Flight Centre (ASX: FLT) will tap the market for $180m to help fund the acquisition of Scott Dunn, a high-end travel and tours company based in the UK.
"Scott Dunn provides an entry point into the UK and US luxury travel market through a well-regarded, scalable brand which will be supported by Flight Centre's global platform," the company said in a statement.
Price: £121m (A$221)
Valuation: 9.6 times EV (12 months to 30 June 2023 EBITDA)
Earnings: TTV of £122m (A$199m) and revenue of £29m (A$51m) for the 12 months to 31 December 2022
Timing: Expected to take place prior the end of February 2023
Financial impact: Increases Flight Centre's luxury margin by approximately 3% and EBITDA margin by approximately 7% (pro-forma 6 month to 31 December 2022 basis)
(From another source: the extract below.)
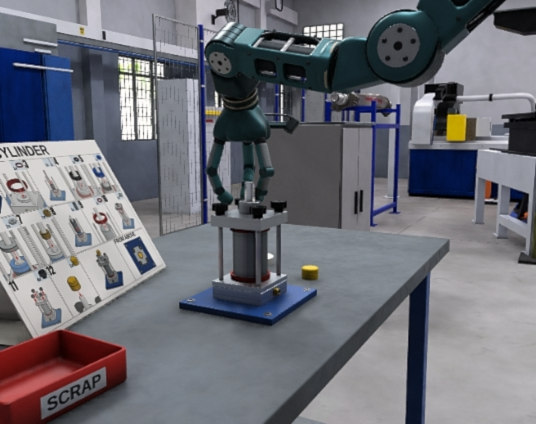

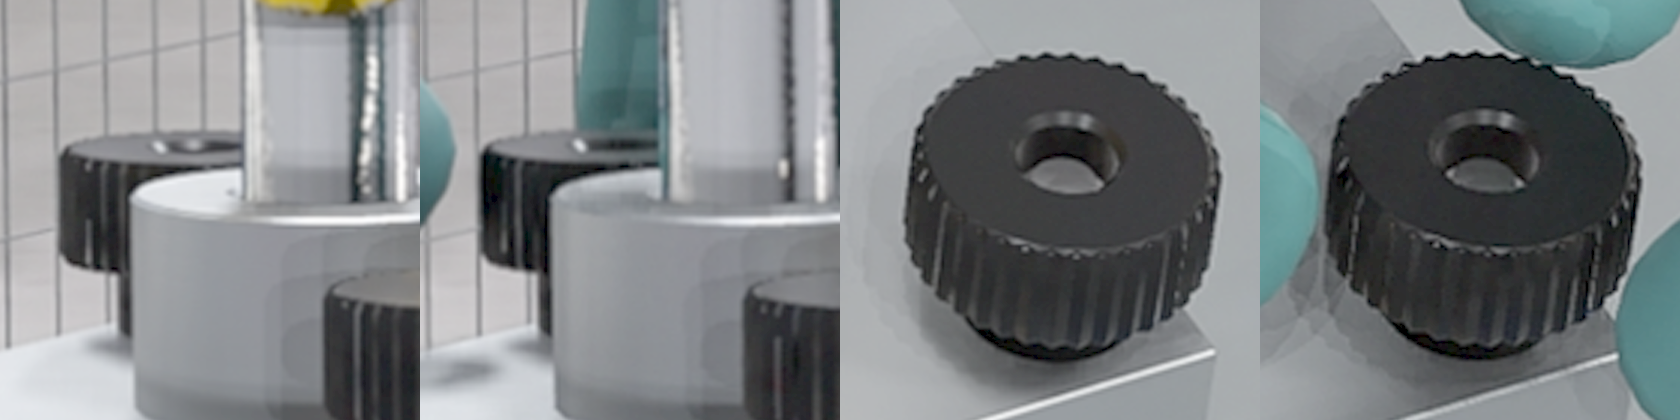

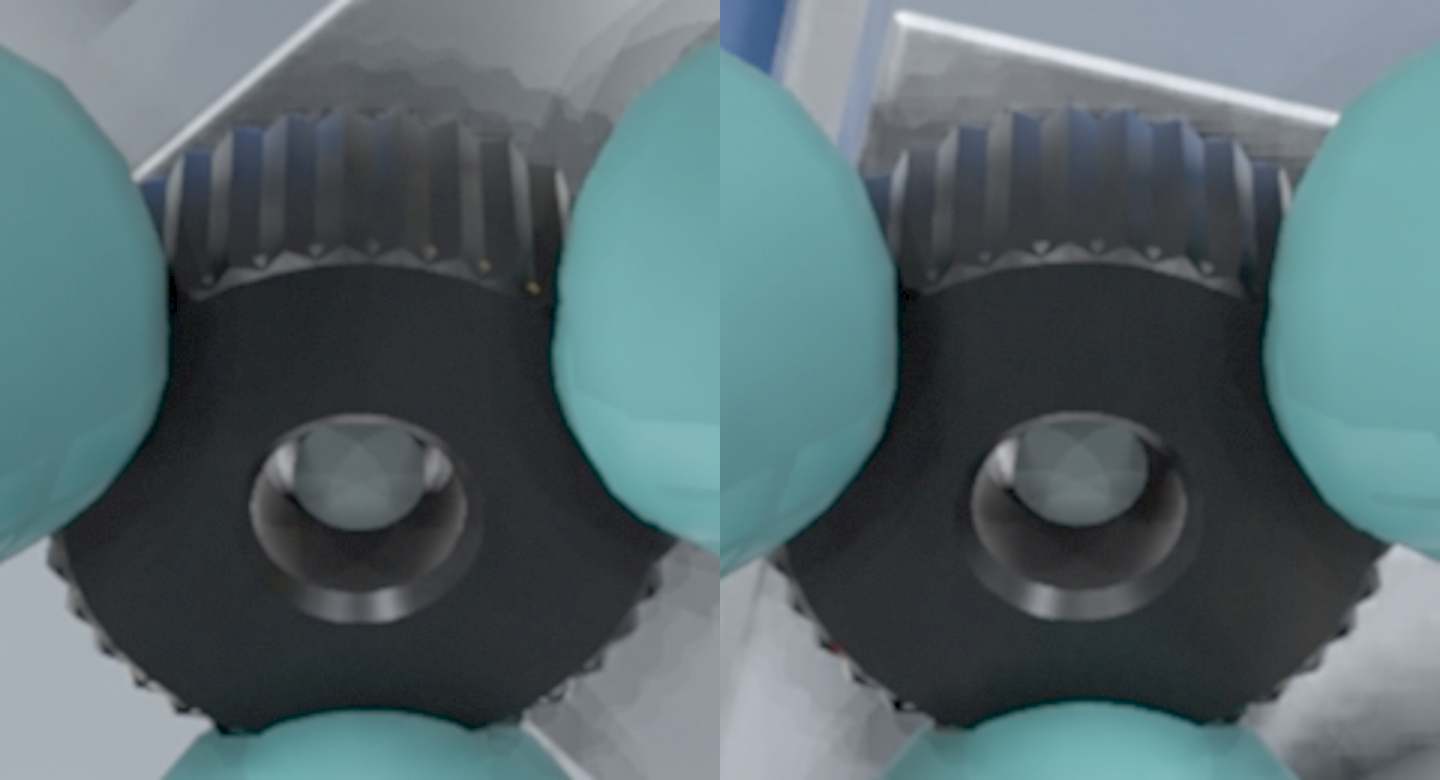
Earnings impact: Expected to be mid-teens percentage EPS accretive prior to the realisation of any synergies and one-off transaction costs
Raise amount: $180m
Raise price: $14.60 per share
Discount: 7.8% to last traded price of $15.83
Dilution: Placement will issue 12.3m new shares or 6.2% of existing shares on issue
Share purchase plan: Up to $40m at the same price as above
A trading update accompanied the acquisition and capital raising announcement.
Flight Centre said total transaction volumes (TTV) for the first half of FY23 had more than tripled compared to the prior period and only marginally behind the entirety of FY22.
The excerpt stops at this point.